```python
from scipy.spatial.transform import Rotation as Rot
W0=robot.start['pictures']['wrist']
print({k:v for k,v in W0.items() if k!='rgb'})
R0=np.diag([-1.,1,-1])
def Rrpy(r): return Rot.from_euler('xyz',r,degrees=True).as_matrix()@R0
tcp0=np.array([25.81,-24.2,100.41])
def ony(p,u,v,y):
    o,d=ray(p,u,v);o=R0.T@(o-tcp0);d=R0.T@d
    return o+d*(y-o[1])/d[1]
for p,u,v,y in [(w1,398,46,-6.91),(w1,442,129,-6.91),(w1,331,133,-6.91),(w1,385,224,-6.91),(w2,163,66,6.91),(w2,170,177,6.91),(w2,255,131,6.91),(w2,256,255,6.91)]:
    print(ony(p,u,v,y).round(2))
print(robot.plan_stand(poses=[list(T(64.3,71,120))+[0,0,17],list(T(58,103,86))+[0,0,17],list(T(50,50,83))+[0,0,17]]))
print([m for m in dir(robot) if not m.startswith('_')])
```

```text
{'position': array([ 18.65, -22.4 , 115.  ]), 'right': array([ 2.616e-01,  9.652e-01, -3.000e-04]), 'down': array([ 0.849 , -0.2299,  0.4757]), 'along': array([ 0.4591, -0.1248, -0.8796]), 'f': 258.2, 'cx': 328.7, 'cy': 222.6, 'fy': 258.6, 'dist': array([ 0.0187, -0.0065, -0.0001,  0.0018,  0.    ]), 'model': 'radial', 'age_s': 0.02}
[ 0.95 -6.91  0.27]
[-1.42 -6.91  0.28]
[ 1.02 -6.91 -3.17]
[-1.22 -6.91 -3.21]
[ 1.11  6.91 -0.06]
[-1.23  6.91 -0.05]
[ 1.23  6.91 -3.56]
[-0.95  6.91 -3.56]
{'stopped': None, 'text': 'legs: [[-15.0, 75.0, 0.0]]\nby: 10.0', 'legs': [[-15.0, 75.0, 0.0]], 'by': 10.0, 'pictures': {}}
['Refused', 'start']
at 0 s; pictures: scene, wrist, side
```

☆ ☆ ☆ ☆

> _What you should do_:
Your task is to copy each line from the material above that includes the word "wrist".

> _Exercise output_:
W0=robot.start['pictures']['wrist']
at 0 s; pictures: scene, wrist, side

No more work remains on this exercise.